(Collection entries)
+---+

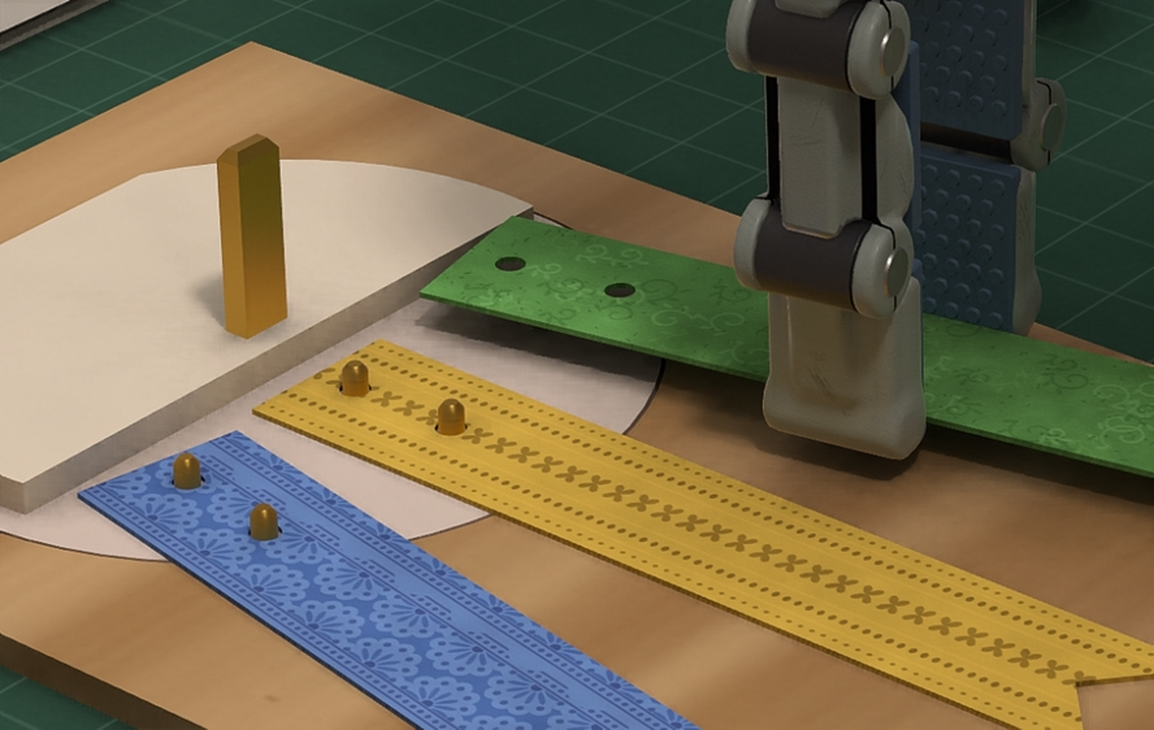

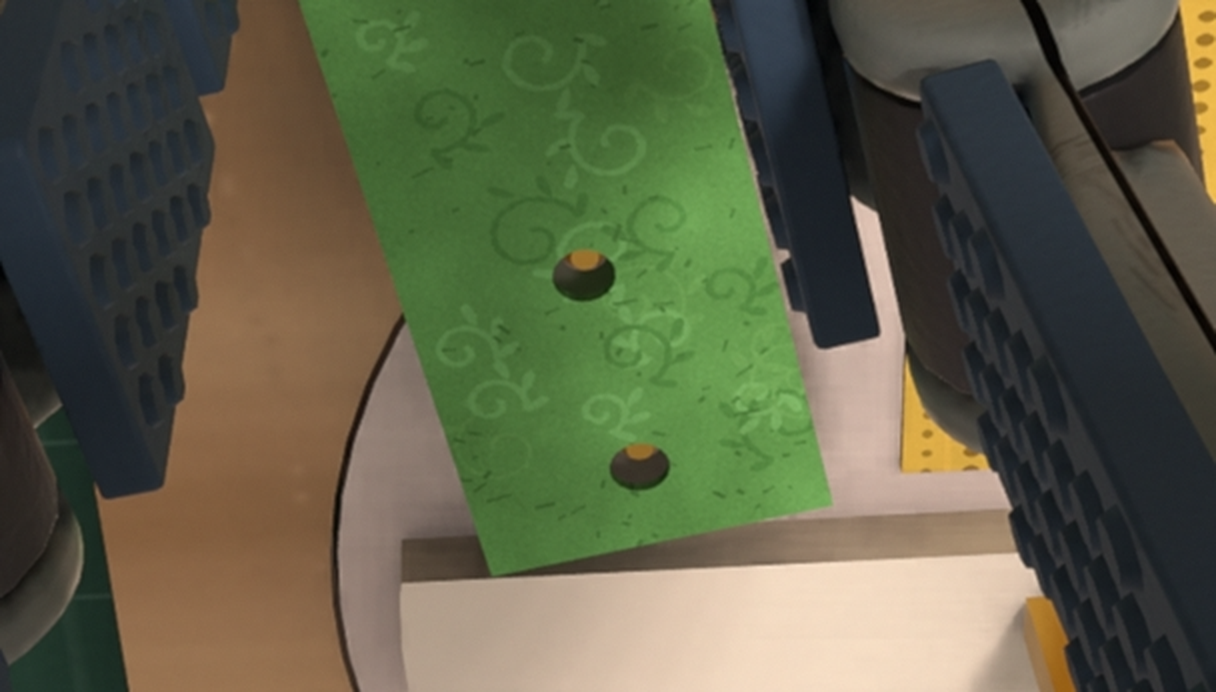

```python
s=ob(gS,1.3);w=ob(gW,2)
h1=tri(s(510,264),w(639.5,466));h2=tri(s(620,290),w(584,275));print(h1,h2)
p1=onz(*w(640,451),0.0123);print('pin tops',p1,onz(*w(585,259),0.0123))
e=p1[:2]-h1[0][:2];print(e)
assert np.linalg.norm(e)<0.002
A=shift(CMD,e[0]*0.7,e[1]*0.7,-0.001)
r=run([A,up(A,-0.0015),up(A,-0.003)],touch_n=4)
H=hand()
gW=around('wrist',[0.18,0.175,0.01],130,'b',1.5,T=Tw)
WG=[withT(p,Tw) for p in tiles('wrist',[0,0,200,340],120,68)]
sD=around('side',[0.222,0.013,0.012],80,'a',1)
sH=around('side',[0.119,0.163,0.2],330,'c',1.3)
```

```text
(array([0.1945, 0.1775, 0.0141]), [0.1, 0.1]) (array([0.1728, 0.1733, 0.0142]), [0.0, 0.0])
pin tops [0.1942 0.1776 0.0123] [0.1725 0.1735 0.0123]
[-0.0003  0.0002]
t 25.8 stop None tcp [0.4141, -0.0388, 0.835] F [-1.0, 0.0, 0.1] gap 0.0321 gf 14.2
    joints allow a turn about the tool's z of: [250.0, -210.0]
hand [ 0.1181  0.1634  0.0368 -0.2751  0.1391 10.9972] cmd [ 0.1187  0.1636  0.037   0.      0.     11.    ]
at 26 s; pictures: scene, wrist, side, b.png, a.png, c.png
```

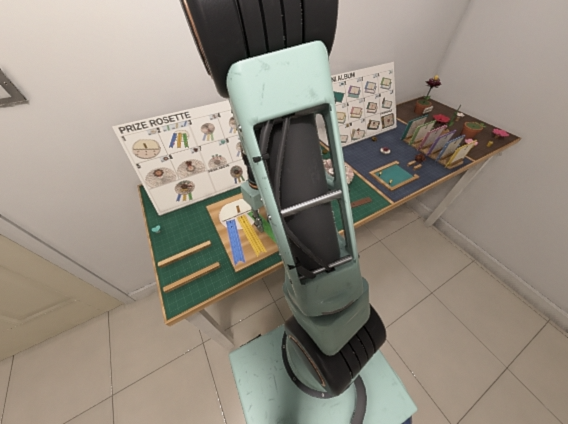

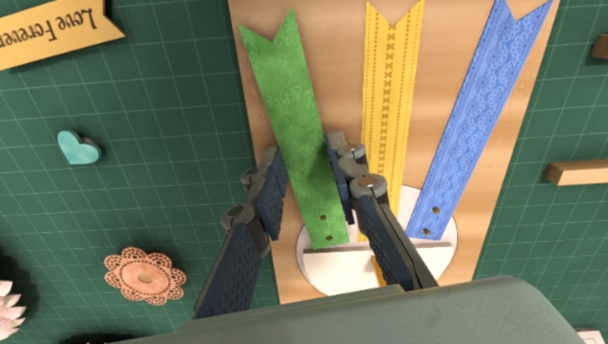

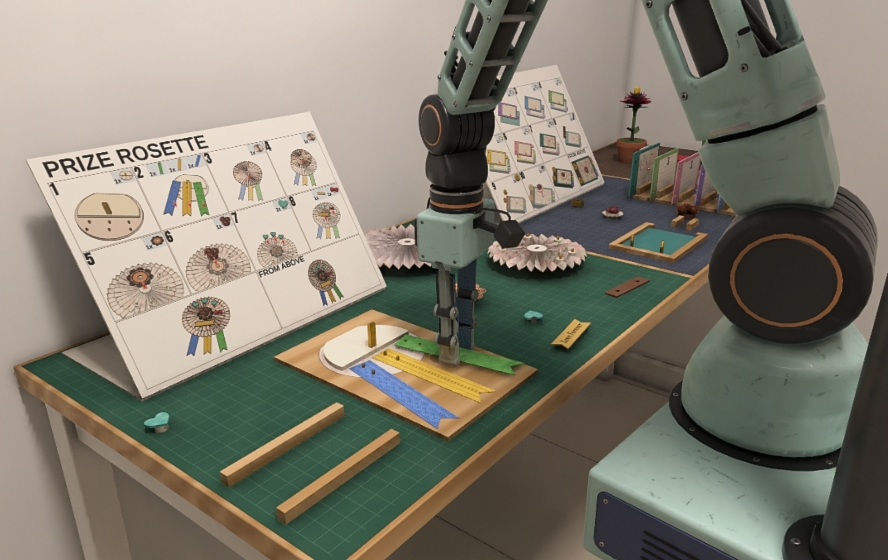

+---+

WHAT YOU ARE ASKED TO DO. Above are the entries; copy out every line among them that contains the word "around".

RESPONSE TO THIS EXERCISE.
gW=around('wrist',[0.18,0.175,0.01],130,'b',1.5,T=Tw)
sD=around('side',[0.222,0.013,0.012],80,'a',1)
sH=around('side',[0.119,0.163,0.2],330,'c',1.3)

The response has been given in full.